Обычно неожиданные встречи состоят сплошь из неловкости, повисших пауз, желания поскорее пройти мимо или покинуть помещение, а также из натянутой лжи: «Рад был вас видеть. До встречи…», с искренней надеждой, что упомянутая встреча состоится нескоро.
Вот и вокзальный констебль Хмырр Хоппер стал очередной жертвой такой неожиданной встречи. Меньше всего он ожидал увидеть в сети у подножия маяка своего злейшего врага, мелкого вредителя и поганца Джаспера Доу. К его удивлению, разочарованию и гневу примешивалось разве что сожаление: какая жалость, что в сеть не попался также и раздражающий доктор. Но нет, вместо него компанию Джасперу Доу составлял какой-то смутно знакомый мальчишка – кажется, констебль видел его на Чемоданной площади…
Что ж, такого мистер Хоппер никак не ждал и еще неделю назад, возможно, даже свернул бы все свои планы, только чтобы лишний раз не встречаться с Джаспером Доу. Вот только откуда ему было знать, что все так обернется…
По правде, неделю назад он даже не был мистером Хоппером. Тогда во Фли попал вовсе не вокзальный констебль, а совсем на него не похожий Кенгуриан Бёрджес.
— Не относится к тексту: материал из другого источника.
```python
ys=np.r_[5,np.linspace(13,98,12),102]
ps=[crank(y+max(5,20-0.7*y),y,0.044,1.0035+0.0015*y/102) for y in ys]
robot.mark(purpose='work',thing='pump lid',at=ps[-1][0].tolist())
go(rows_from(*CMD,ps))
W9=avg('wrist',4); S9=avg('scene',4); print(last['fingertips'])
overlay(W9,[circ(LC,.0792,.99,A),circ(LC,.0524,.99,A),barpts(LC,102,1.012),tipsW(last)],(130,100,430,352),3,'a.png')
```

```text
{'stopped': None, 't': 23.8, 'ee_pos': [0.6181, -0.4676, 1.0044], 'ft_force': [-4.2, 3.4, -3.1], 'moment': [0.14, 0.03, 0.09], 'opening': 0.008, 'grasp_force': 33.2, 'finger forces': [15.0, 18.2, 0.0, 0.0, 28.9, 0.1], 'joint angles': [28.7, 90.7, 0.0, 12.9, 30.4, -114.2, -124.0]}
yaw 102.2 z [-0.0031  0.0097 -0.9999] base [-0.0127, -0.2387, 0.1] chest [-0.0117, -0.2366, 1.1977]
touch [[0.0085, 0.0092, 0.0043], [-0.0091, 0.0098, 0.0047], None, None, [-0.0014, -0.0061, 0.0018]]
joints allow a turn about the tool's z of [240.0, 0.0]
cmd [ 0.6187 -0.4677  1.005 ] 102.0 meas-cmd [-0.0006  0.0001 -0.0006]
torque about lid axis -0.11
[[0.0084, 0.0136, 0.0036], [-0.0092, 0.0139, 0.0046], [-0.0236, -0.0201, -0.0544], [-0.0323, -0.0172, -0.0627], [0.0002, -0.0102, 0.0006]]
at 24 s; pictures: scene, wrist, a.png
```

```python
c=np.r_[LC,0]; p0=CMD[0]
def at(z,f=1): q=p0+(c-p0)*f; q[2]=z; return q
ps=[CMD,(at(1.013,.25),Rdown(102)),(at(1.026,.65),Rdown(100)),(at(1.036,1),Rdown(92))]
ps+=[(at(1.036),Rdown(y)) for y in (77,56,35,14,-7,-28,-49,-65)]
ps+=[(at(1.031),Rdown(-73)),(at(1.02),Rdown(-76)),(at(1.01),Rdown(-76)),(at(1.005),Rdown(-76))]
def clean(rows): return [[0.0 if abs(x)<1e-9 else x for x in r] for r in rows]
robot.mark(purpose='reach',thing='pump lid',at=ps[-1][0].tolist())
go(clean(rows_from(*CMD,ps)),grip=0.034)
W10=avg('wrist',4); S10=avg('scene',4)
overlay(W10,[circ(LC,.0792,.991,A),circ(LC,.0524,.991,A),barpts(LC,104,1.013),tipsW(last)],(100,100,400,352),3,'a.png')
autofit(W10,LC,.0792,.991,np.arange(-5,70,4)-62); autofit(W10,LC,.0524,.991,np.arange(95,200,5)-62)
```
Кенгуриан Бёрджес, представительный мистер с усиками и большими планами, был собран, решителен и весьма целеустремлен. Бёрджеса вел поиск, и ничто не могло, как тогда казалось, выбить его из колеи. Неожиданные встречи в его (большие) планы не входили. Старым знакомым тут взяться было неоткуда, и подозрение вызывали лишь вездесущие, снующие по крышам чайки – они будто наблюдали за чужаком, пытались выяснить, что он задумал…
До северной части Фли Кенгуриан Бёрджес добрался не то чтобы быстро, но путь прошел незаметно, поскольку Бёрджес был занят тем, что вовсю репетировал роль. Со стороны этот высокий широкоплечий мужчина в котелке мог показаться сумасшедшим – он шел, уставившись прямо перед собой, постоянно бормотал себе под нос и время от времени заводил разговоры с невидимыми собеседниками. Мало было просто переодеться: манера речи – и Бёрджес это понимал – запросто могла его выдать. Будучи констеблем, он привык к тому, что в среде представителей закона называлось «Не жевать сопли» – то есть к лаконичности, прямоте, грубости и оскорблениям, заменявшим вежливые словечки. А сколько сугубо служебных выражений, образно говоря, въелось в его рот… На время от всего этого требовалось избавиться, а еще – и это было сложнее всего – добавить в речь сомнение: констебли всегда во всем уверены и знают все лучше прочих, остальные – нет…
Сперва дело шло со скрипом, но с приближением к побережью или, как его, отчего-то называют в городе, взморью, Кенгуриан Бёрджес уже неплохо натренировался в «болтовне» и почти даже не вставлял в свои реплики приказы и явное пренебрежение…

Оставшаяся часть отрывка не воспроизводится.